On the floor in front of him was a small, black machine. There was nothing else. All the furniture had gone, the curtains, the lampshade, the carpet. It was just him, the bed and this machine.
“Talk to it,” his mum had said.
He picked it up, placing it beside him on the mattress. It was a tape recording device. Carefully, he selected the ‘record’ button.
He could hear the cassette whirring as it started up. Then he began. Deep breath, cleared throat, and… “Hello… I’m Sam… I’ve got to… um…” He felt his face going red.
He wanted to do this, but he just couldn't. He felt too choked up and it was like talking to nothing. It was what his mum wanted though. He had to try.
“I’m Sam," he said again, "and…" Then, "Heck, Mum. This is stupid.”
He lunged for the ‘off’ button, hurriedly pressing ‘rewind’.
*
It was his mum’s last gift to him. He remembered the day she gave it to him. She was there, propped up in bed, her pillows stacked around her.
“Sam, dearest,” she said. She’d called him that ever since they’d seen the DVD of ‘Little Lord Fauntleroy’. “Sam dearest, you know I’ve been ill? Well, dearest boy, I’m not going to get better.”
She said it straight out, but then, before the shock could even begin to sink in, she went on, “But, I’ve got something for you.”
She struggled over the mountains of pillows, reaching for the floor, where there was this box thing.
It was like - it had happened yesterday. All he managed to say was, “What is it?”
“It’s a tape recorder,” she said.
“A what?” he exclaimed.
“A tape recorder. I used to have hours of fun with it.”
He was stunned. His mum was going to die. He just couldn't grasp what was going on. “But, Mum," he said at last. "It’s ancient.”
“I know,” his mum said. “But it’s a bit of me, Sam – something to remember me by – when I’m not here.”
He’d known his mum was ill. One of her friends had told him she might die, but... this was crunch time.
He stared at the tape recorder. If he was honest it was easier to look at that, than to look at his mum. “What do I do with it?”
“I know you’ll think me daft, Sam,” she said. “But, when I’m not here, you’ll need to talk sometimes; get things out of your system, and… well… you’ll be living with Aunt Lucy. You know what she’s like. She isn’t the easiest of people to talk to. So, if ever you feel you’ve got to let rip, I want you to talk to this. It’ll be like talking to me.”
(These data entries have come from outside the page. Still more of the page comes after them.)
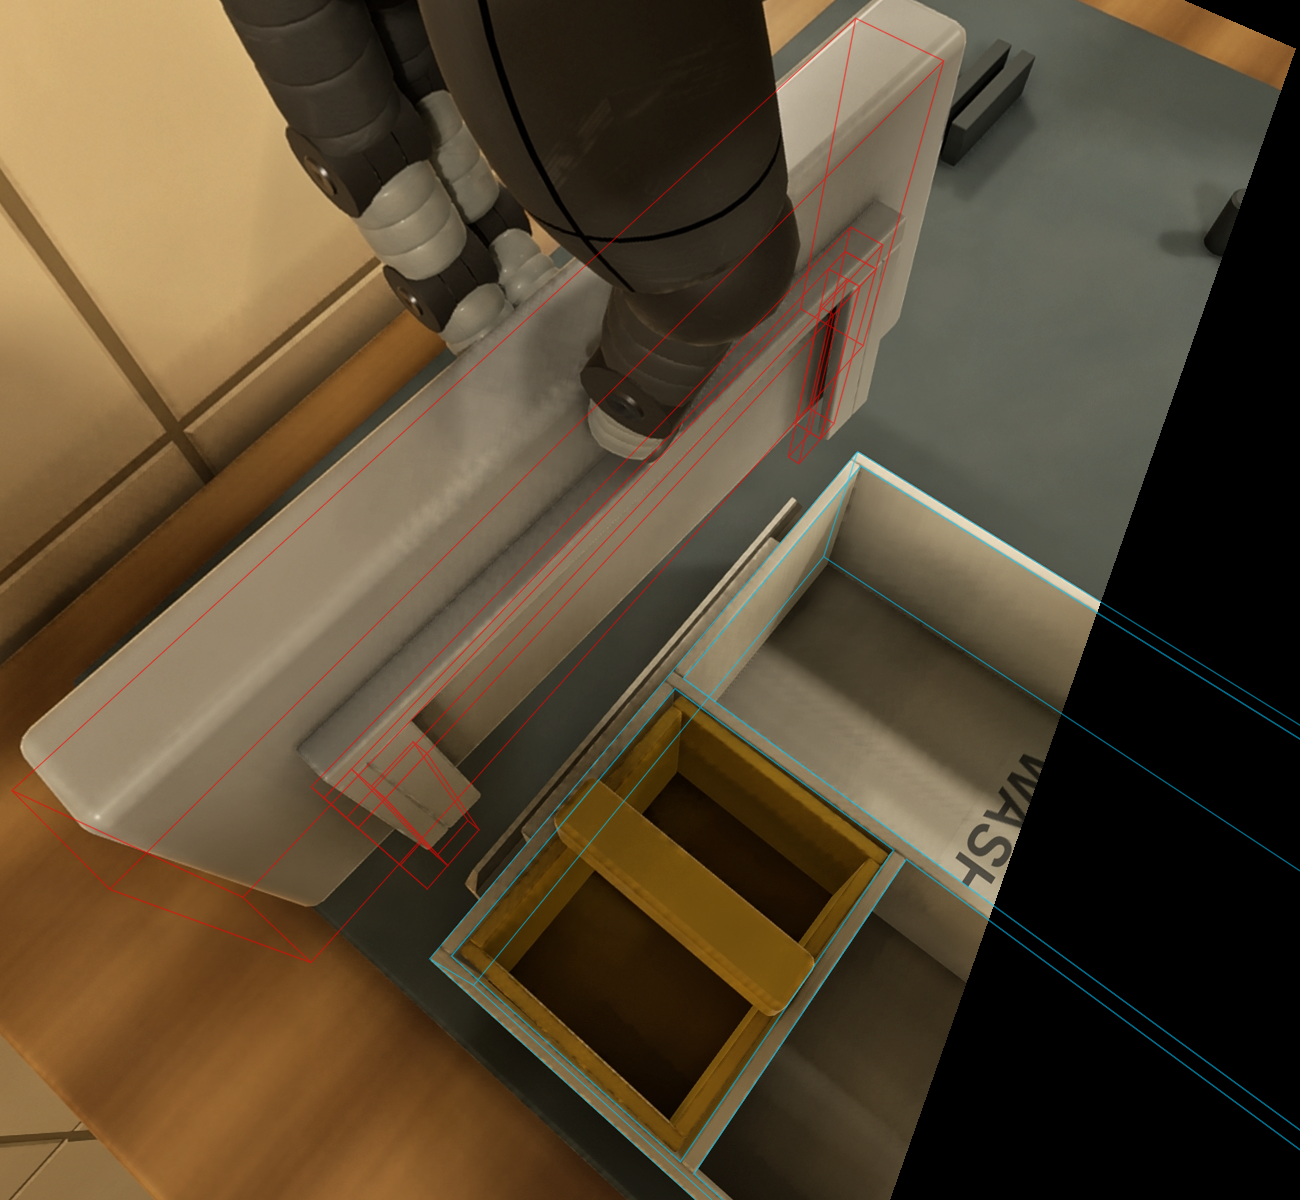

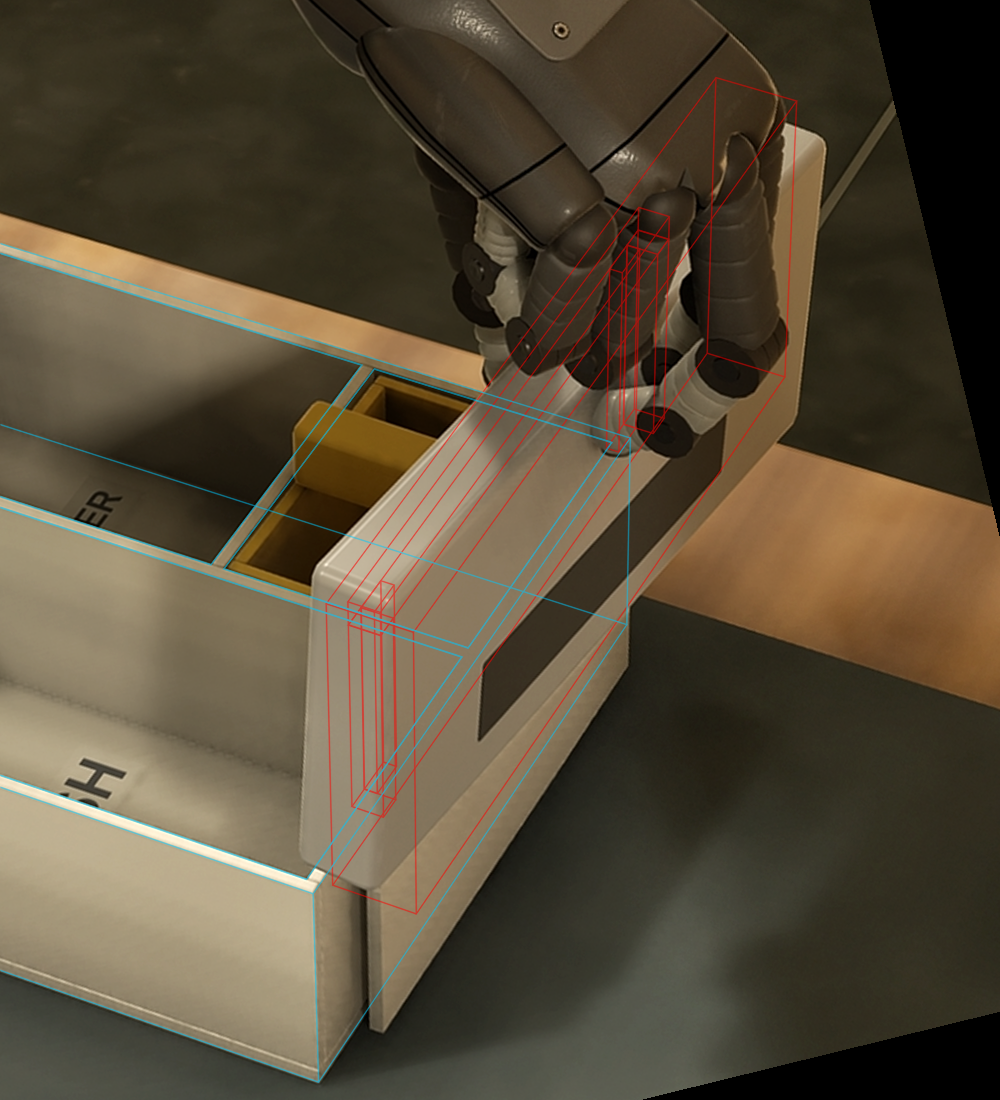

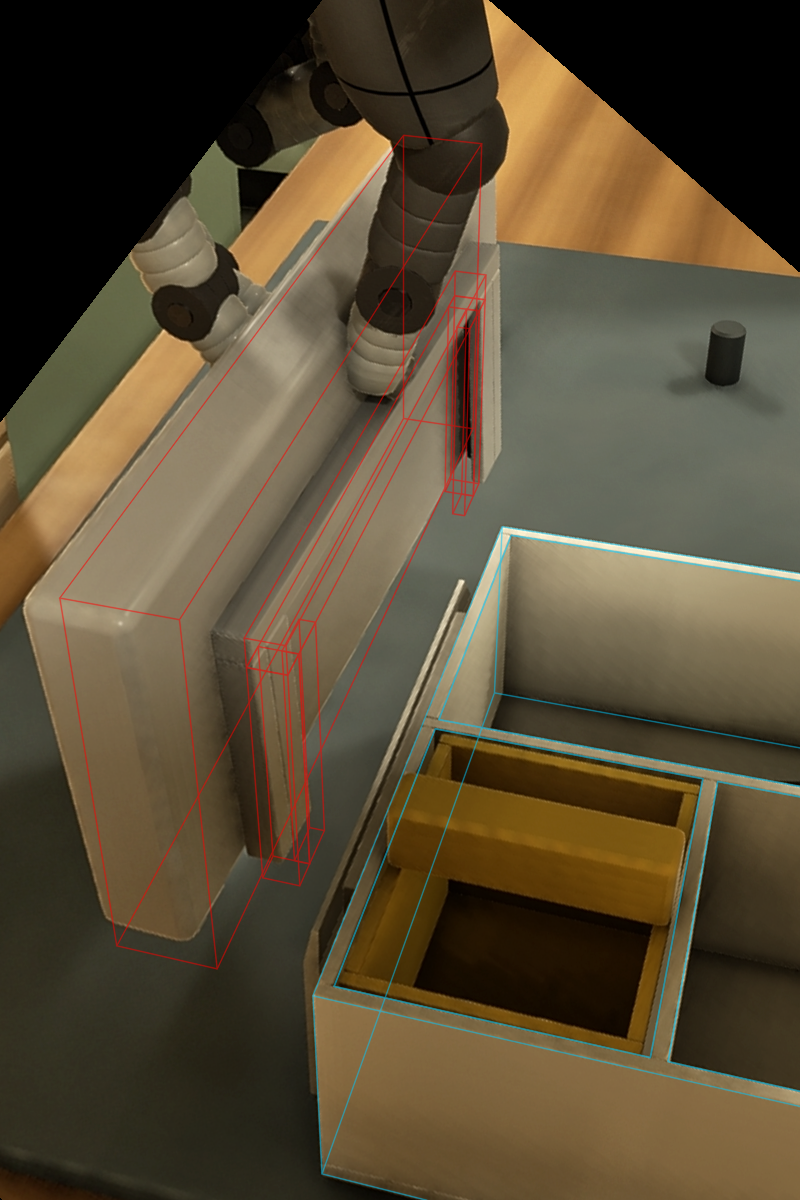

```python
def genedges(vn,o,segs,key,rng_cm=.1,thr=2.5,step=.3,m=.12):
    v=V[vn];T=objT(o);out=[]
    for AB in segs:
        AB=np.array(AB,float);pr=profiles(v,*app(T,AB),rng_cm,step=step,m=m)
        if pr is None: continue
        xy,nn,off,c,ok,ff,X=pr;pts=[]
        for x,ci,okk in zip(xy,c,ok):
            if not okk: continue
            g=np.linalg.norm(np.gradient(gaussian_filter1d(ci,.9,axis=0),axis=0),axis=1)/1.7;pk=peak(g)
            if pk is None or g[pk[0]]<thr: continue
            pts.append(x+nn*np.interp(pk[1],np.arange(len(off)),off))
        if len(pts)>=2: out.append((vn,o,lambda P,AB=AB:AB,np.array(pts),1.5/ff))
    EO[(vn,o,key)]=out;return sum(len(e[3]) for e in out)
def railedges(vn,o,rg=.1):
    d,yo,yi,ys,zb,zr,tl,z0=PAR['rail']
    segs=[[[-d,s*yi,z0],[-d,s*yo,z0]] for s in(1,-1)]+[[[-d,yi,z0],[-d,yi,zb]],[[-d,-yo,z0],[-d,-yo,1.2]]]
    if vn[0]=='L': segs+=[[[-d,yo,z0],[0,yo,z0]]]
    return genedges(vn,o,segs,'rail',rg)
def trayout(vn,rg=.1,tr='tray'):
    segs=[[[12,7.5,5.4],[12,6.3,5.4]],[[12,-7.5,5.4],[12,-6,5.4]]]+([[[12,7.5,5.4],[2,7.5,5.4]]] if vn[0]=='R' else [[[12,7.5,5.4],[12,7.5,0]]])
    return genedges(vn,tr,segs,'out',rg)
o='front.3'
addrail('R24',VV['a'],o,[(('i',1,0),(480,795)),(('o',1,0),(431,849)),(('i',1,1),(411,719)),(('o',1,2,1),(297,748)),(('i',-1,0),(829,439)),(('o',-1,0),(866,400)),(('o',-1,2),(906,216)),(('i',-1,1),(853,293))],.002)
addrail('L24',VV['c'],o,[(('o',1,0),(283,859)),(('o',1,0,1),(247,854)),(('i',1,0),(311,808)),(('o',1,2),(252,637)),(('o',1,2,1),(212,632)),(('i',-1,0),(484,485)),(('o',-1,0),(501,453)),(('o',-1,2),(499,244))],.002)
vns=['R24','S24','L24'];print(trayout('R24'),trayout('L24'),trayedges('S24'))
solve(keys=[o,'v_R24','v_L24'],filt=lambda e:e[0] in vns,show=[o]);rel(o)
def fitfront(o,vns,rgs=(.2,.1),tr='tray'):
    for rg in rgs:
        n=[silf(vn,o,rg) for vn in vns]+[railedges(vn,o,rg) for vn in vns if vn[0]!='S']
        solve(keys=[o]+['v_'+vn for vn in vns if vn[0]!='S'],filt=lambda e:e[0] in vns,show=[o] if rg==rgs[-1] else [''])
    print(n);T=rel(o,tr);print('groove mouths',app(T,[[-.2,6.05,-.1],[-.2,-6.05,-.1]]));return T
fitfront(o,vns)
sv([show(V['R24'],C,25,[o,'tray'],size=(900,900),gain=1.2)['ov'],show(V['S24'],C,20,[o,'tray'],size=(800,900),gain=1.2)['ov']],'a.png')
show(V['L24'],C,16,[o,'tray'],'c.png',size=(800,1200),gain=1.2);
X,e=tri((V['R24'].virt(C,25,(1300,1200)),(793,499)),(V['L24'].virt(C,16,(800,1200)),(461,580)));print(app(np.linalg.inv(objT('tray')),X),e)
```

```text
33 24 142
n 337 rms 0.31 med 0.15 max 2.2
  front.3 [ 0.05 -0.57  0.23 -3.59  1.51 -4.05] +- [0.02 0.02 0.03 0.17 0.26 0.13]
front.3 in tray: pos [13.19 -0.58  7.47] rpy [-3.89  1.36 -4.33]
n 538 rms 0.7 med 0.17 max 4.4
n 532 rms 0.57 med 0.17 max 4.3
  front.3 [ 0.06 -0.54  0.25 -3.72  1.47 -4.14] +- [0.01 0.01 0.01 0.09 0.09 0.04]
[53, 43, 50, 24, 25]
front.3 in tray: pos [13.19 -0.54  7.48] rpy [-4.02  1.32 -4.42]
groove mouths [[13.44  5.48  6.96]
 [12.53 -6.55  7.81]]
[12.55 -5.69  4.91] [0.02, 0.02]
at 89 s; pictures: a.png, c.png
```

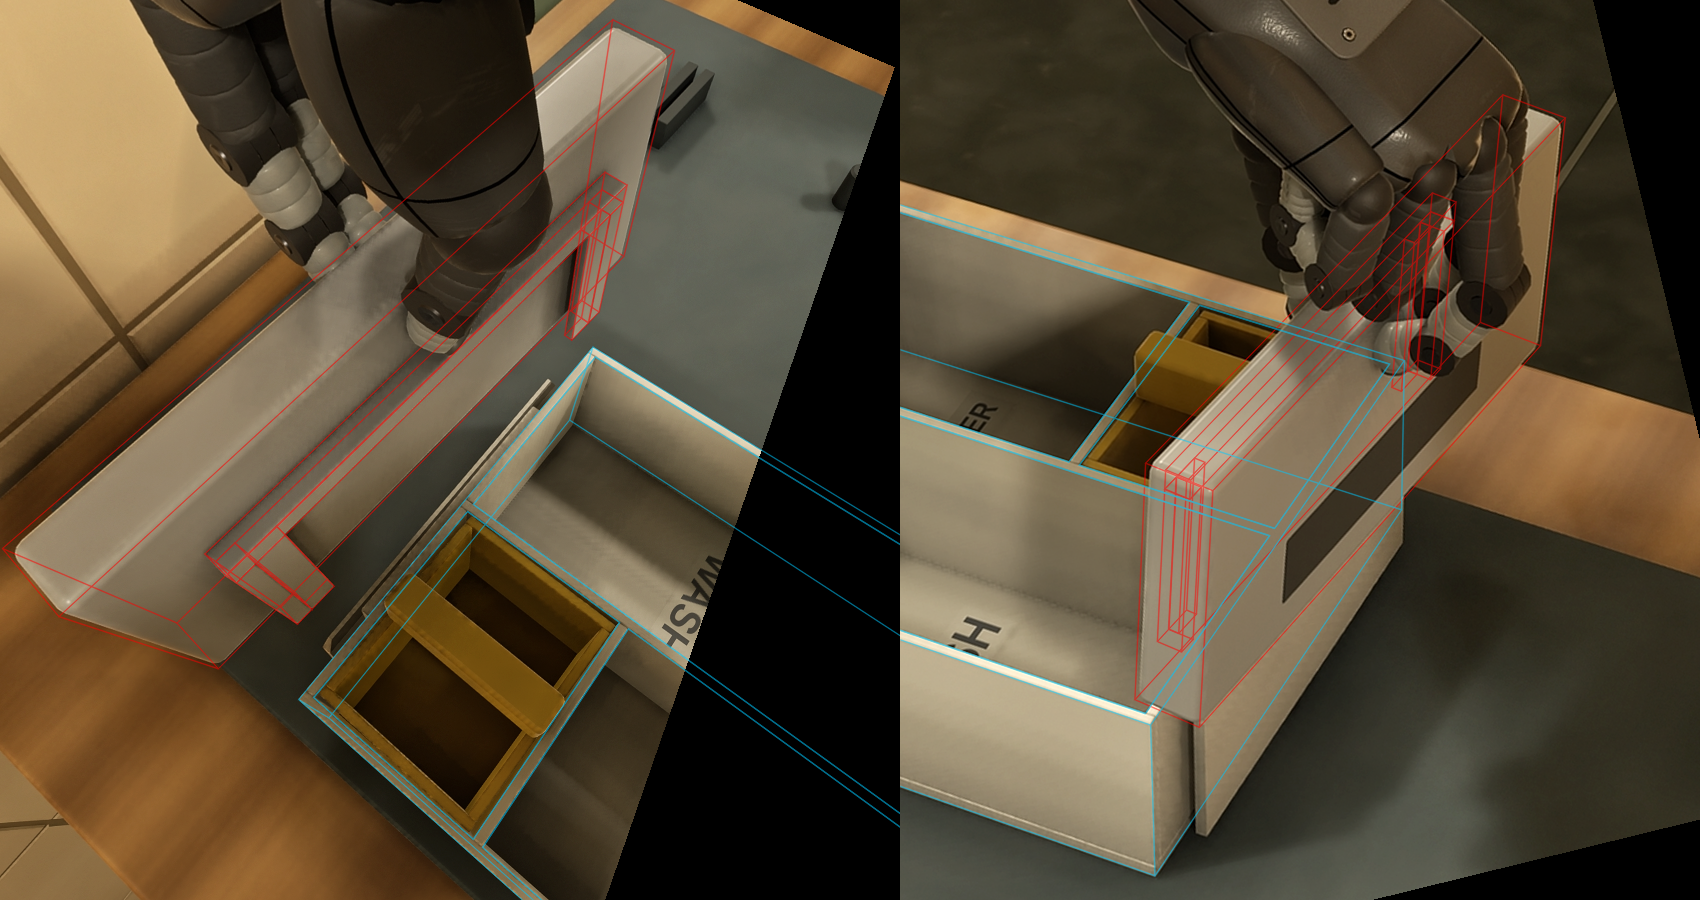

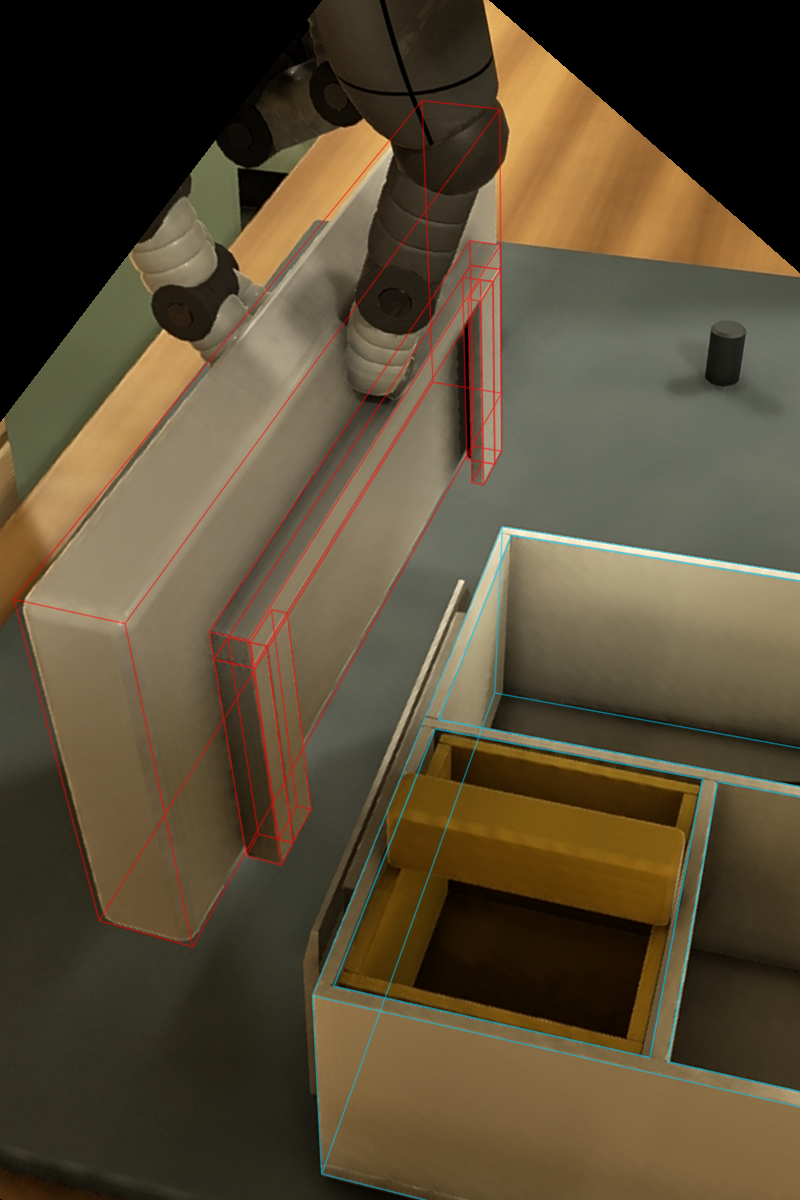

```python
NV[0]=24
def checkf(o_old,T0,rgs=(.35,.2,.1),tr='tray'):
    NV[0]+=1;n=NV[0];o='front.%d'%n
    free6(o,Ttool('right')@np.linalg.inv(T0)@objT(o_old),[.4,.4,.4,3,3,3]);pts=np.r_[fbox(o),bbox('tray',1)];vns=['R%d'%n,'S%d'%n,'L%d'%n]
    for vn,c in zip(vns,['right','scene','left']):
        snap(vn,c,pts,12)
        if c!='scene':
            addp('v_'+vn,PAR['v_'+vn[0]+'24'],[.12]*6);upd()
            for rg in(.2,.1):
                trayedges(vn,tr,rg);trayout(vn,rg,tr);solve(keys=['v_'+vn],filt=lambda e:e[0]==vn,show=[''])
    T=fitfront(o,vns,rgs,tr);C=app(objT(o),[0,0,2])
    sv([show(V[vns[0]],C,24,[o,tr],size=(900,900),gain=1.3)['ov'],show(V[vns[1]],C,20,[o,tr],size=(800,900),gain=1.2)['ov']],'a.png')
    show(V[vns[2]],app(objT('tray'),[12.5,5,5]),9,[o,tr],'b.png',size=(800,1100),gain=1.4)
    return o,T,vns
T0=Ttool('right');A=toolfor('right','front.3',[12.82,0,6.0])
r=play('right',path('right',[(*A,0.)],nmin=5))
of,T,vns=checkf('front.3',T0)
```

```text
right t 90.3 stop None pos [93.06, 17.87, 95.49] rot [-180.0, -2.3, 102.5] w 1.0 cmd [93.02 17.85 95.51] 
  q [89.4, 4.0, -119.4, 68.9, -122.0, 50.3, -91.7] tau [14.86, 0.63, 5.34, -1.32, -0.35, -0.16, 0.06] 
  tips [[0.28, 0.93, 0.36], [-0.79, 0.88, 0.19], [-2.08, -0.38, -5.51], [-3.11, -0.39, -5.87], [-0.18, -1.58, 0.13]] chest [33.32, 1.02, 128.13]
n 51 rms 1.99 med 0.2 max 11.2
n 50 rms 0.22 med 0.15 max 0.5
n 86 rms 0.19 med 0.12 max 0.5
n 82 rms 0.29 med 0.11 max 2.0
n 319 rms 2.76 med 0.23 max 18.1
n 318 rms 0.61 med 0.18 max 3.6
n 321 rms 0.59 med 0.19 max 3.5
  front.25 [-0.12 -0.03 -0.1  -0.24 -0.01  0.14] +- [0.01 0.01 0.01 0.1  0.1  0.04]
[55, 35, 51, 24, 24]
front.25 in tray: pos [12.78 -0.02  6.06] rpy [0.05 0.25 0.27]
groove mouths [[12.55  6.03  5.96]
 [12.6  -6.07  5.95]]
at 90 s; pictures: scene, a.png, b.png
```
It wouldn’t. He knew. No way would it be like talking to his mum, but, that was what she wanted. It was almost like a last request.
*
That was two months ago. Now it had happened just as Mum had said. She was dead and it was like, there was this massive hole inside him.
Aunt Lucy was just what his mum had said she'd be. Already all his things had been moved to hers, and he was left in this empty room staring at an antiquated plastic box. He needed to say something to it because that was what his mum had asked him to do. But he was stuffed if he could think of two words to say.
“I’m missing you already, Mum,” he said at last. Then he paused… “It’s kind of weird without you, the house, I mean. It used to be warm, and… home… and cosy and all that, and, well – if you want to know, it’s just like a big empty shell now and I can’t get away from here soon enough. It isn’t very nice saying that about our home, I know, but… well…you should have thought of that before you went and died.”
He pressed the ‘pause’ button, staring ahead of him. Things were in his head, tumbling around in such confusion that he couldn't sort any of them. He was living in the middle of a storm. He needed the storm to stop so he could get hold of his feelings.
There was another long delay before he leaned forward to release the pause button again.
This time he spoke much more quietly.
“Aunt Lucy’s even worse than you said she would be,” he said.
He had to lower his voice in case Aunt Lucy had bionic ears. Everything else about her was bionic. “Do you know what she did, Mum?” he whispered. “After she’d arranged the funeral last week, she only stomped off down to the estate agent and put our house on the market. She’s already stripped my room. All my furniture’s down at her place. She’s even taken the rug.”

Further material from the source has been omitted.